Oh my goodness, I haven’t typed in this journal for a long long time! Almost a year. That’s really sad because that means that there is a year of memories missing. Actually, not quite a year. I think I have added an entry or two to my online journal, I will just have to paste them over.
Here is an e-mail I received this morning from my husband:
Good morning my love!
You said that you like having e-mails waiting on you in the morning, so I thought I'd drop you a little note to tell you how beautiful you are!!
Thanks for putting up with me.
Love,
Me
Yesterday our electricity got shut off and he had a panic attack. I borrowed 236.19 from Mom (to be paid back on Friday) and it’s all back to normal now, no one even knows any different. But he takes things like that very personally. It messes with his pride. I don’t think of situations like those as “big deals.” When the problem is clearly identified, and we know specifically how to fix it. That’s no reason to panic. Now if the electricity was off, we didn’t know why, had no idea who to call, or how much it was going to end up costing….that would make me nervous. But Indianapolis Power and Light? I knew what they wanted and how to reach them—no problem there. I just made a couple of calls and, “ViĆ³la, problem solved.” All of that being said, I DO need to make a budget. Erik takes all of this on himself and it’s not fair. We need to be working together. He takes all of this pressure onto himself because, by not stepping up and assuming responsibility for things, I am leaving him with the impression that I expect him to take care of it. Which isn’t true of course, I don’t expect him to “take care of it,” just to let me know what he needs….which is, to him, equal to walking around the neighborhood in a woman’s brassiere and thong unfortunately.

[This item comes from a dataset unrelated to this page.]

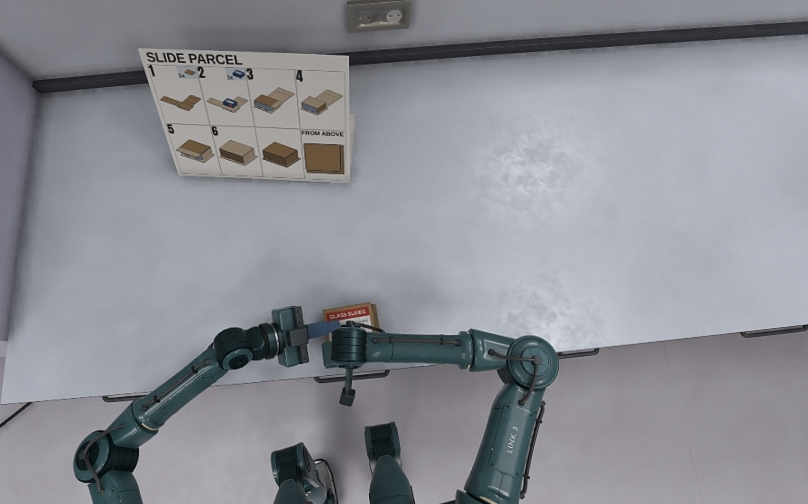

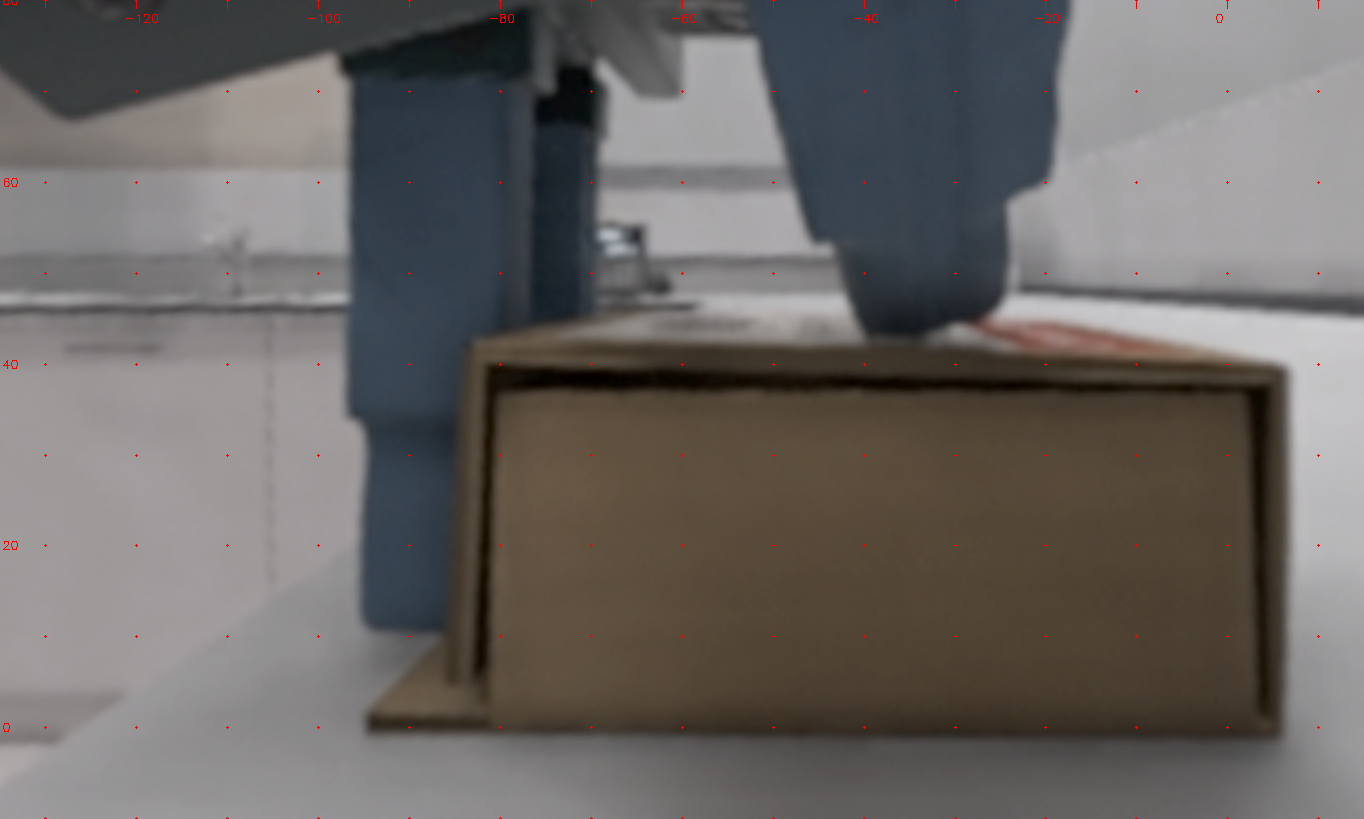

Ryan is taking electric guitar lessons. He has had 3 lessons so far. He’s going to a guy named Phil Pierle at “All About Music” (or something like that) on the corner of Emerson and Thompson. It’s kind of pricy…it runs about $18/per lesson. He is having his 30 minute lessons on Tuesday evenings at 7:30 p.m. He got an electric guitar for Christmas (a black Fender) and has been begging for lessons ever since, and, I have to say, he seems like a natural to me.
I have been to as many lessons as him of course (being his driver and all) but I just don’t get it. Phil just has to say “G” or “F” and Ryan is strumming like he knows exactly what he’s asking for. He doesn’t even have to say it any more, he just points to the paper and Ryan READS what to do. It’s insane. He knows that this note on this line means you have to put these fingers here and strum across these specific strings. CRAZY. He’s even learning how long it says to hold that note. Although he tends to rush through the counting though. I’ve listened to everything his teacher has said and it doesn’t make any sense to me. It’s almost like my brain just rejects that information. It’s like trying to walk through a closed door. I am right with you……and then…….BOOM. Closed door. I no longer have any idea what you are saying.
I should probably comment here on Easter this year. It was on Sunday, April 12th this year (2009). It was really sketchy for a minute. Grandma Cook fell and scratched herself up really bad a month or 6 weeks before so she wasn’t quite sure if she could host Easter this year, which left all of us in a panic thinking about what back up plans we should have in place for the inevitable day when she isn’t well enough to host it (she is in her 80’s now). But she is ok now.
I went overboard on the baskets AGAIN this year. Picking up little stuff here and there since Valentine’s Day, and then, I go to put it all together, and it’s chaos. Movies, candy, yo-yo’s, bubbles, paper grass (because plastic grass is the spoils of lucipher), balls, magnifying glasses, gift cards—and yet I still feel guilty for not getting kites, sunglasses, and sidewalk chalk. Isn’t that funny? I wonder if we had a lot of stuff in our Easter baskets when we were little. I bet everything was more expensive and harder to find!